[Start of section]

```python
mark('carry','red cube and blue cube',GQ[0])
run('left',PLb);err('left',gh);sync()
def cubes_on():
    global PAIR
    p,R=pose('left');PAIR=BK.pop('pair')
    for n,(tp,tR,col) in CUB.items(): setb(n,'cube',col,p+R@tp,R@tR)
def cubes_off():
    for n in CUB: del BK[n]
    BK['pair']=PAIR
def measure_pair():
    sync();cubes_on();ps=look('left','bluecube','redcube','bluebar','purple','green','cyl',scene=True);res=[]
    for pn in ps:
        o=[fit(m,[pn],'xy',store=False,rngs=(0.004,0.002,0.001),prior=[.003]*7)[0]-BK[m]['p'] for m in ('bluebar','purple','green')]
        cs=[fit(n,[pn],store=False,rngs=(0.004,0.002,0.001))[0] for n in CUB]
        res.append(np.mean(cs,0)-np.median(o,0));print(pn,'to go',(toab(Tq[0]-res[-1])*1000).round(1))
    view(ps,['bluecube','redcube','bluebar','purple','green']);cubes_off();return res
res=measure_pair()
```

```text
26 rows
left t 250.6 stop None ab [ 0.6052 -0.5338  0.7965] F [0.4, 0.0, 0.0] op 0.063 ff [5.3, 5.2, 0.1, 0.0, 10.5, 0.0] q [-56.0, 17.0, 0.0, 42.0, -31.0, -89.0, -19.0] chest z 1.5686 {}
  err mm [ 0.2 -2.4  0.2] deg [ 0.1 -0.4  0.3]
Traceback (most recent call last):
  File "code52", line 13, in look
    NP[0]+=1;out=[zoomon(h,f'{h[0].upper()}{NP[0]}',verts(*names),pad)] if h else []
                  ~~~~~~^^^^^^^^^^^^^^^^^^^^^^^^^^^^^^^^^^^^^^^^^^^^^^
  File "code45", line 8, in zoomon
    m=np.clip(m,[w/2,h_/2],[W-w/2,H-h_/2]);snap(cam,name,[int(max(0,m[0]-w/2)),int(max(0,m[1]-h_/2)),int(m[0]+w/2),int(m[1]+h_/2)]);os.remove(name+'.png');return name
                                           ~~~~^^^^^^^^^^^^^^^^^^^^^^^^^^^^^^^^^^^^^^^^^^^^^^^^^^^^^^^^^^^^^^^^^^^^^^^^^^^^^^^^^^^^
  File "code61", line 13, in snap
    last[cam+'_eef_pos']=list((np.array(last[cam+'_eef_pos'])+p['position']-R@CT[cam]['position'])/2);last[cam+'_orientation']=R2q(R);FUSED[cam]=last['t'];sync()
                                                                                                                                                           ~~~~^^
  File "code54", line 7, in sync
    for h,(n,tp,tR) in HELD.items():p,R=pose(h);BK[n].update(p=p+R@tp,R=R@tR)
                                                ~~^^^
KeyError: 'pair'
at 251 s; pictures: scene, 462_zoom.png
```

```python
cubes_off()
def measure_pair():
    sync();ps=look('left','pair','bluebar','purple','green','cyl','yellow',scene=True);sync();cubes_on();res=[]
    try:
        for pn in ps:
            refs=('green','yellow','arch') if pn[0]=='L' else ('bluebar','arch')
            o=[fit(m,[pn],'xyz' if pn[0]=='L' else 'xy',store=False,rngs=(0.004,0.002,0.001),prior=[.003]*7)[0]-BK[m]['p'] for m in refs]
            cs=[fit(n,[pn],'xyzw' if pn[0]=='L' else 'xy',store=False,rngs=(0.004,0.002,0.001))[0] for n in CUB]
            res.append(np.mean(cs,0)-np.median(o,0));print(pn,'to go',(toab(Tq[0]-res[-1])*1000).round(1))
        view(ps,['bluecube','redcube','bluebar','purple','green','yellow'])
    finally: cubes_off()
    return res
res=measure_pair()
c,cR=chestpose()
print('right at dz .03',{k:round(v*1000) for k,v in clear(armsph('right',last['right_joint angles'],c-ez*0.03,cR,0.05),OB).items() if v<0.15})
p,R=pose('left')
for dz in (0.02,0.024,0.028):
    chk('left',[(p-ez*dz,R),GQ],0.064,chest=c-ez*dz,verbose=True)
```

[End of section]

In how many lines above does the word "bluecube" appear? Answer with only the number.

3